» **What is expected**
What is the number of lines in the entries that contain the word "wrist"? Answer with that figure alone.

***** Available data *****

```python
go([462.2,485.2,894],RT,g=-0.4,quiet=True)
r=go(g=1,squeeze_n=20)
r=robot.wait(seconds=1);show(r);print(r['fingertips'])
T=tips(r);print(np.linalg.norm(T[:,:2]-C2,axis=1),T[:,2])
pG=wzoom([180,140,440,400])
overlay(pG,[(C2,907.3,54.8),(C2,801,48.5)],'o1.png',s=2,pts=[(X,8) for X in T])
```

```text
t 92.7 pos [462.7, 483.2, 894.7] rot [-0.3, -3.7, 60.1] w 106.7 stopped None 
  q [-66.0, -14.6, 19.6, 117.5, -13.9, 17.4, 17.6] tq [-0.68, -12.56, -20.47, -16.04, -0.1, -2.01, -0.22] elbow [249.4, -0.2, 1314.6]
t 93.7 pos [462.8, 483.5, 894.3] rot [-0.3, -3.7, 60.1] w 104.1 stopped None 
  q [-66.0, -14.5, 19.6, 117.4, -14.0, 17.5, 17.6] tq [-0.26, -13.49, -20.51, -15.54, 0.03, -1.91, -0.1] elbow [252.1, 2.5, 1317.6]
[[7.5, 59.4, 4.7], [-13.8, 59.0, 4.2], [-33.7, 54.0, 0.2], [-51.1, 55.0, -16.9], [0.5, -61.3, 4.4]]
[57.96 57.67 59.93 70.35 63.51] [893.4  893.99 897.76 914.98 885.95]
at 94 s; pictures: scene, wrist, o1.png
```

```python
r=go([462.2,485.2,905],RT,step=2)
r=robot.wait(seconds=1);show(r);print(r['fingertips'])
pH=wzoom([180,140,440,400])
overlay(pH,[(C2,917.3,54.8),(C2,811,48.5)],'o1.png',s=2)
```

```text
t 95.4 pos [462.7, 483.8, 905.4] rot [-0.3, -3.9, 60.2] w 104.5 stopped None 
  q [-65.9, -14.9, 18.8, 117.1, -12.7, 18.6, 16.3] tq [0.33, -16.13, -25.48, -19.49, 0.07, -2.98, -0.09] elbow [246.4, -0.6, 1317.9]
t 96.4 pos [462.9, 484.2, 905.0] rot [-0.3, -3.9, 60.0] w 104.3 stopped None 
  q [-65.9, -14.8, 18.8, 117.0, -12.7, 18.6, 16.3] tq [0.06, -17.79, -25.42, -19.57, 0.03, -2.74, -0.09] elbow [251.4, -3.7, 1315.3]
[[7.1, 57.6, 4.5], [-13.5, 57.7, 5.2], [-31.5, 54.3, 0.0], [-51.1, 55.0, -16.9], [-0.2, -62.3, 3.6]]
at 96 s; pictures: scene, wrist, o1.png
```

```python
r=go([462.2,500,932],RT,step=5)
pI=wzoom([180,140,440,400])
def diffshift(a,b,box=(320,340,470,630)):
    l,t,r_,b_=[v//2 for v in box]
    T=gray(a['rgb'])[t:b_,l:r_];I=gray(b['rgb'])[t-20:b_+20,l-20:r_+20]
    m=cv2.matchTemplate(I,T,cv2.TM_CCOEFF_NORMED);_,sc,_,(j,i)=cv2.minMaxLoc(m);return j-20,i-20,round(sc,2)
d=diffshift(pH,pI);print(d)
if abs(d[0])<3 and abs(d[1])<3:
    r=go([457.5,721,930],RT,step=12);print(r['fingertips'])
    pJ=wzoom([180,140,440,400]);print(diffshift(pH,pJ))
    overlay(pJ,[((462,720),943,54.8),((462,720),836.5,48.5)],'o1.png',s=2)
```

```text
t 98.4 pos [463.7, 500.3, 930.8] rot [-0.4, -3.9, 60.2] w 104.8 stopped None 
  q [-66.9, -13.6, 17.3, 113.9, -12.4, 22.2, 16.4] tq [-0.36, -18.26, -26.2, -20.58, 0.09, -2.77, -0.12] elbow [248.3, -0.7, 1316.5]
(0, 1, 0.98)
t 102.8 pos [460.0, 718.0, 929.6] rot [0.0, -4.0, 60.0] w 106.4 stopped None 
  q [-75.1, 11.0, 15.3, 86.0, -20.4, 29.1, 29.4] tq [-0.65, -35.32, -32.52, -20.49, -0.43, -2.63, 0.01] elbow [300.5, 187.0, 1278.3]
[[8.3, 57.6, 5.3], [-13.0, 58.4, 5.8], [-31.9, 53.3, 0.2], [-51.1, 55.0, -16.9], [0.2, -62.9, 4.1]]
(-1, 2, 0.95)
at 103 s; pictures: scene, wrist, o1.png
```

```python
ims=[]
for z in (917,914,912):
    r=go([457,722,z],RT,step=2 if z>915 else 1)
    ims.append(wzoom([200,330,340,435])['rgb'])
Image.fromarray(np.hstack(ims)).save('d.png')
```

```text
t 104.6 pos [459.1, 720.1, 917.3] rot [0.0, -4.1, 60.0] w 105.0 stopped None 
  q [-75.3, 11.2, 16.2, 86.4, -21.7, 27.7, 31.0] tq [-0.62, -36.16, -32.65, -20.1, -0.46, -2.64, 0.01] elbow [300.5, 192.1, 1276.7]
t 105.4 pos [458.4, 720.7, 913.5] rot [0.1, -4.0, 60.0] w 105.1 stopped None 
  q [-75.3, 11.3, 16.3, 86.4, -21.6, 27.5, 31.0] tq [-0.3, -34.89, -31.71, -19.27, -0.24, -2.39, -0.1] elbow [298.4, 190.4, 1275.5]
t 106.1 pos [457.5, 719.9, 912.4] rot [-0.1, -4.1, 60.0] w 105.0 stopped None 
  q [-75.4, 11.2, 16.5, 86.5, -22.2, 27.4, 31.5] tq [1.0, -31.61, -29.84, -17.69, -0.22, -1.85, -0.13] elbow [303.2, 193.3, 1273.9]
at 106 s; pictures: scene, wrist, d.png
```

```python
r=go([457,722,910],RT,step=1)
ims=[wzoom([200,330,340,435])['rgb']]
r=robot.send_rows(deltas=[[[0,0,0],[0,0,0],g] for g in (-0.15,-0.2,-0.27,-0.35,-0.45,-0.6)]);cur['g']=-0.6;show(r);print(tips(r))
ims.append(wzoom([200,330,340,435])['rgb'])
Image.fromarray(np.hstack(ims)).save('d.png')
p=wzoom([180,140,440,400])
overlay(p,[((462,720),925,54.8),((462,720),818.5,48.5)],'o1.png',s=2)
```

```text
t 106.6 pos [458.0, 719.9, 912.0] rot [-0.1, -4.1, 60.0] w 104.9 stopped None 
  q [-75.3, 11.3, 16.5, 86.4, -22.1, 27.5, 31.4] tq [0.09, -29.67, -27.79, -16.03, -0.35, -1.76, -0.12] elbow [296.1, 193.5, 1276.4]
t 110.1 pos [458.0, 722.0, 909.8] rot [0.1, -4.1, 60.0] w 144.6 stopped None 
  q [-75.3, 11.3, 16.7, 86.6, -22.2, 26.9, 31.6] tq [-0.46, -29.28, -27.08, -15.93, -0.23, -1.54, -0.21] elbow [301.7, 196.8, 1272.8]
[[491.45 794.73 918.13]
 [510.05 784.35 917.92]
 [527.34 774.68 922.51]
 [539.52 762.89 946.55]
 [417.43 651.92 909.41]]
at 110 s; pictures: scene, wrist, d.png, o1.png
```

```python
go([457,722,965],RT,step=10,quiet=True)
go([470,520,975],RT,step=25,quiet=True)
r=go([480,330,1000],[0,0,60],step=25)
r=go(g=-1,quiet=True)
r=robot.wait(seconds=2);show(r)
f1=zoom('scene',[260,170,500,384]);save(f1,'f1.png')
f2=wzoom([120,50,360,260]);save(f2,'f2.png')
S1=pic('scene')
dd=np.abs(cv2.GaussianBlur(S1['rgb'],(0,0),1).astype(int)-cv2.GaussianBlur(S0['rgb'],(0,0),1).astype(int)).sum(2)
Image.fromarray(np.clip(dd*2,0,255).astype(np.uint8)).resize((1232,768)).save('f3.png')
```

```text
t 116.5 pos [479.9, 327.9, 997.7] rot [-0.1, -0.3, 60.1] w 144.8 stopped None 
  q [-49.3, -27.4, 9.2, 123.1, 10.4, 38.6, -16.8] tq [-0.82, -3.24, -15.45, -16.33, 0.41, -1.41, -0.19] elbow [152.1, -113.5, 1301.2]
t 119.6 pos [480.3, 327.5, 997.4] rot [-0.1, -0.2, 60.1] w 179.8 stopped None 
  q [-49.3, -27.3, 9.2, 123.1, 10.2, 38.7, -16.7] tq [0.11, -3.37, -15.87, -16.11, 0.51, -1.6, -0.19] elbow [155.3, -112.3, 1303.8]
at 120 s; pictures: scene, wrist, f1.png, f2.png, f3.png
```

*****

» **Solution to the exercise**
6